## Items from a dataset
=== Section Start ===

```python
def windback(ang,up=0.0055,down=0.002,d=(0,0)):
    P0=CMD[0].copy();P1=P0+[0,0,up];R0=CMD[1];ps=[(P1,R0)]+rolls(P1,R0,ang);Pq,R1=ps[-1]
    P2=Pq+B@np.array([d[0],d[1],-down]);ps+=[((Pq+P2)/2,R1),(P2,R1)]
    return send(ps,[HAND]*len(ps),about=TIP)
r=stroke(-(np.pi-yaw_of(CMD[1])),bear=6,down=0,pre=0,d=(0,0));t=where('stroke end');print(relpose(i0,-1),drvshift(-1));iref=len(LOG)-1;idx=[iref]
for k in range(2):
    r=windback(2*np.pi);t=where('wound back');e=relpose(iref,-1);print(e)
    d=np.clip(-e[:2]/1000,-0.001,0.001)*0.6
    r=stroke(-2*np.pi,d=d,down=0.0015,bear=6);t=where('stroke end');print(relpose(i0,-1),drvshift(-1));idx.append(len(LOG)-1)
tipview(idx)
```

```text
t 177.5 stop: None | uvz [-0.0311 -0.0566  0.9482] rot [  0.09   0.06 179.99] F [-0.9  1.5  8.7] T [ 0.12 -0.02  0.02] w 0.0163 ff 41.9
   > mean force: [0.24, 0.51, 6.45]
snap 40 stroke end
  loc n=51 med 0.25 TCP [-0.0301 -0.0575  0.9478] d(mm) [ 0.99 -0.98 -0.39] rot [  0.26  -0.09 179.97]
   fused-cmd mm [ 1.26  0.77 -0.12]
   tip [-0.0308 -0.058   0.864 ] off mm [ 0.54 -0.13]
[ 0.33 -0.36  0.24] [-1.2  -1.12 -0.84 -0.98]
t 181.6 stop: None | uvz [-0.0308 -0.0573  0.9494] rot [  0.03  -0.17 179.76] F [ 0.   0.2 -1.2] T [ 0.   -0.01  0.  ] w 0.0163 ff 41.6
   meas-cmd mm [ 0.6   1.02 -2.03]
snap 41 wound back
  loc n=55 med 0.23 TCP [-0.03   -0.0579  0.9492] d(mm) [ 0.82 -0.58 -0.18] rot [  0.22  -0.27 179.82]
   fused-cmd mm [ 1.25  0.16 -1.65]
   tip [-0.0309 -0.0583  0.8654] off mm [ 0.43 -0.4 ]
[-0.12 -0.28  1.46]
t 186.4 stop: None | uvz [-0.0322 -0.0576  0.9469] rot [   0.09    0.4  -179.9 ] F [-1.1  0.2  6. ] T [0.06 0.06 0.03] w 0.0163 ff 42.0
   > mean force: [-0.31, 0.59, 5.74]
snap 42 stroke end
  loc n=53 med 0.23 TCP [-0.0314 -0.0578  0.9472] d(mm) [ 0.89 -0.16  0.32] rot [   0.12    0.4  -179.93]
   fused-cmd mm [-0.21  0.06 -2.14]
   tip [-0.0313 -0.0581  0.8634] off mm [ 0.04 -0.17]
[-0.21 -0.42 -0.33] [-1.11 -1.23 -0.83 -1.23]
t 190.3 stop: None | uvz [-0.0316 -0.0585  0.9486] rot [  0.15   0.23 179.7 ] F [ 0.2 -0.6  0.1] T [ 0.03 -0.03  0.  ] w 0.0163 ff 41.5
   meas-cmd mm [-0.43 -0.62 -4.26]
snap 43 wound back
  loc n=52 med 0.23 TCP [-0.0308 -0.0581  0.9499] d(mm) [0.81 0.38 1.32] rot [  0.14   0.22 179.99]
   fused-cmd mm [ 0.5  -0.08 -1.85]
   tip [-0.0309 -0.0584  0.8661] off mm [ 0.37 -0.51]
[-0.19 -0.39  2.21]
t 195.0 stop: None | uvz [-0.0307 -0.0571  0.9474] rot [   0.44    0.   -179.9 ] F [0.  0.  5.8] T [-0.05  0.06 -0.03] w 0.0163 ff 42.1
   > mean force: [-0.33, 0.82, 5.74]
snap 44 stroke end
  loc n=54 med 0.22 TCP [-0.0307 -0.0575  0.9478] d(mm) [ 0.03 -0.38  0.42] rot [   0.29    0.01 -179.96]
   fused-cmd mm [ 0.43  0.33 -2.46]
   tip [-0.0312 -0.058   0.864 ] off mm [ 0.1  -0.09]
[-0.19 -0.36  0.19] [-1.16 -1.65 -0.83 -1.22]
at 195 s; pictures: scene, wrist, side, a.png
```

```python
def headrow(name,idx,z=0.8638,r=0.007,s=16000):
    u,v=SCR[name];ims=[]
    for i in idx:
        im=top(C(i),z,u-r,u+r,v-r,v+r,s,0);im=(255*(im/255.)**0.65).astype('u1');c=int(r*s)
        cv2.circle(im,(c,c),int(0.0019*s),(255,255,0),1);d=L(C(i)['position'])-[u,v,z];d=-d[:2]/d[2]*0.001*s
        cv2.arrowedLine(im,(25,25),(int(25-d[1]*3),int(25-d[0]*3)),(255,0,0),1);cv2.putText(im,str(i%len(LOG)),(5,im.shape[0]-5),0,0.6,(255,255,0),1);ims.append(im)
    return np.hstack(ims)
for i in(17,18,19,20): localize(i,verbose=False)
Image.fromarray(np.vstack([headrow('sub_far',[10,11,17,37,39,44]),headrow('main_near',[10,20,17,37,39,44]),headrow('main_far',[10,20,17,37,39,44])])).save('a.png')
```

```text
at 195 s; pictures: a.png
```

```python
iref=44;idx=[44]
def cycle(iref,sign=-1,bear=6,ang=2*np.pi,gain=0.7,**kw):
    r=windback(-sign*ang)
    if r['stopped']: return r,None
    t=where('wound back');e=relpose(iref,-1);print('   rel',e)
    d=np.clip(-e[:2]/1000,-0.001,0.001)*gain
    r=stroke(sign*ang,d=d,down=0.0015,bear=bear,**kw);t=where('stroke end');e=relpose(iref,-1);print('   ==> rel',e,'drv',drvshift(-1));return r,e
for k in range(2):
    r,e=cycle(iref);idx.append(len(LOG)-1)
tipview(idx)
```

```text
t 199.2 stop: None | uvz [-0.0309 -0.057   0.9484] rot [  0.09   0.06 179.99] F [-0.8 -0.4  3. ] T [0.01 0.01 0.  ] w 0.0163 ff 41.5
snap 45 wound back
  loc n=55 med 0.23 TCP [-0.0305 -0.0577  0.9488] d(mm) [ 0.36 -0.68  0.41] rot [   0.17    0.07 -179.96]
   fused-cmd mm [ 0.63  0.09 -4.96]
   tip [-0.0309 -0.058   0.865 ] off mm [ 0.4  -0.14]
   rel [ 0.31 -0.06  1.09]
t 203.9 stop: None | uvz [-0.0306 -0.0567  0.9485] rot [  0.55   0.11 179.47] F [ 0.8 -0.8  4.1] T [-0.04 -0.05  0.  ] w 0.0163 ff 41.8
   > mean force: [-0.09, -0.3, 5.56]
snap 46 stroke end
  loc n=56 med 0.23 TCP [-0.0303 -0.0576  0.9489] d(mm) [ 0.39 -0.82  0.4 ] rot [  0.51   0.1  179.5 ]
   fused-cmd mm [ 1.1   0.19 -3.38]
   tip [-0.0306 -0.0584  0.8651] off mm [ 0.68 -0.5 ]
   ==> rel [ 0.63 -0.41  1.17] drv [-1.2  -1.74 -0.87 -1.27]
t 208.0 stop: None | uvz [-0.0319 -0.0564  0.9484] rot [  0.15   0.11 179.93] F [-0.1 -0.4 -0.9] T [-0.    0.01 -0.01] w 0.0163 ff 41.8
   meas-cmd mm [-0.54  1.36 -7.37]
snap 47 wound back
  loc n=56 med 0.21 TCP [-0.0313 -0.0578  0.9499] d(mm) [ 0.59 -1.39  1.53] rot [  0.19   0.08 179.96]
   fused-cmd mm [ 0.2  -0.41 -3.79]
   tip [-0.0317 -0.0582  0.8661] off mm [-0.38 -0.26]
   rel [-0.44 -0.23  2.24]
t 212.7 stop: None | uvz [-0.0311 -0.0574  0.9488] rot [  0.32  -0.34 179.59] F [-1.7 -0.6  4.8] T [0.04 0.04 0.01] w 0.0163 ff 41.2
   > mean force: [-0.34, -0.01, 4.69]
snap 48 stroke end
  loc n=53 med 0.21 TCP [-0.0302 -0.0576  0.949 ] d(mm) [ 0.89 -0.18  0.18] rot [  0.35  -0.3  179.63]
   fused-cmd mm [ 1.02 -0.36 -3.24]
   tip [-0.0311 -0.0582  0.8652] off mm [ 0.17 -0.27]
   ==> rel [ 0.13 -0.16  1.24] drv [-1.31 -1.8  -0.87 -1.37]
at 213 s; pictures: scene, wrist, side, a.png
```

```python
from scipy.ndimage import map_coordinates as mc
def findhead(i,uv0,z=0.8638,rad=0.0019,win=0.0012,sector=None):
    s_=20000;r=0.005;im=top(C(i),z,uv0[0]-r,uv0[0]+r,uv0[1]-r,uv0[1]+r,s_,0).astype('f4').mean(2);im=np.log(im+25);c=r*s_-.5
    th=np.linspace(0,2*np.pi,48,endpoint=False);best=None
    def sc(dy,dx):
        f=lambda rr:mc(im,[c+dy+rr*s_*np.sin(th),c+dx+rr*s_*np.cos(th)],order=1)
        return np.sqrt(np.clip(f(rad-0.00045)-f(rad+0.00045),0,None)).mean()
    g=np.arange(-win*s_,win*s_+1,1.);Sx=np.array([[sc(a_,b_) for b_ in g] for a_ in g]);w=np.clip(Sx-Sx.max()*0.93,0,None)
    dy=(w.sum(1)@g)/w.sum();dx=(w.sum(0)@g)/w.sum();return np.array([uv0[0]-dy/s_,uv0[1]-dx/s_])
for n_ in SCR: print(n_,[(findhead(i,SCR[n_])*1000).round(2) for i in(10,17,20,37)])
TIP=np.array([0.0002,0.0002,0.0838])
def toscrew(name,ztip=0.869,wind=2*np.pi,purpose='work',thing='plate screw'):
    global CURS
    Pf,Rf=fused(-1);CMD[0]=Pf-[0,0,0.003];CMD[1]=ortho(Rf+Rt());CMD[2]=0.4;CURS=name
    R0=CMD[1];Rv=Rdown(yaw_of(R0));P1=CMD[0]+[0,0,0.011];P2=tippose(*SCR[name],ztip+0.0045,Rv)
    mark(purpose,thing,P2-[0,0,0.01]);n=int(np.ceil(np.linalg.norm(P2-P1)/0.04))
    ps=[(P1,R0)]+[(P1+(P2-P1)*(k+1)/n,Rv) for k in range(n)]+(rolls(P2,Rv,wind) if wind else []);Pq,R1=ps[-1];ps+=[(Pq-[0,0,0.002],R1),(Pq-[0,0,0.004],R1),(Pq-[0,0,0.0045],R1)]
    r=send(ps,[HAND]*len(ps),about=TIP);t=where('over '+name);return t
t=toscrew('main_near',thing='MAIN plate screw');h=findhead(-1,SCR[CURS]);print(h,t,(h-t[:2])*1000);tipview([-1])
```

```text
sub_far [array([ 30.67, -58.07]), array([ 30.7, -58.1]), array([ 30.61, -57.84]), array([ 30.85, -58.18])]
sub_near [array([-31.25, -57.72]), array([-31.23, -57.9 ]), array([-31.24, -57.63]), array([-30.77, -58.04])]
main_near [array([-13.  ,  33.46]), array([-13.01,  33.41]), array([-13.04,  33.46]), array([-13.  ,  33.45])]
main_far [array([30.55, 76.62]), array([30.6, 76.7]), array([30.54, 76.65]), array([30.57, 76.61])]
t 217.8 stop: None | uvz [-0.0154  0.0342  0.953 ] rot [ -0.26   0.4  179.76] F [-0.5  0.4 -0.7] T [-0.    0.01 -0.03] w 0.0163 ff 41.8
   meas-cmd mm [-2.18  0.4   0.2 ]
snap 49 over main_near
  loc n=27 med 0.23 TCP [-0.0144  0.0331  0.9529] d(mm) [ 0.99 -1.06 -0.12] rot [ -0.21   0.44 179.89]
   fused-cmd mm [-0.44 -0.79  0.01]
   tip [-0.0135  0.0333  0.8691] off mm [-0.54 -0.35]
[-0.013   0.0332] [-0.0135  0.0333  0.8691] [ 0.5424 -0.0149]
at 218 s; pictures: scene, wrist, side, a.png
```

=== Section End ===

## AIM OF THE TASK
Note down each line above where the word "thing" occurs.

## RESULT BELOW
def toscrew(name,ztip=0.869,wind=2*np.pi,purpose='work',thing='plate screw'):
    mark(purpose,thing,P2-[0,0,0.01]);n=int(np.ceil(np.linalg.norm(P2-P1)/0.04))
t=toscrew('main_near',thing='MAIN plate screw');h=findhead(-1,SCR[CURS]);print(h,t,(h-t[:2])*1000);tipview([-1])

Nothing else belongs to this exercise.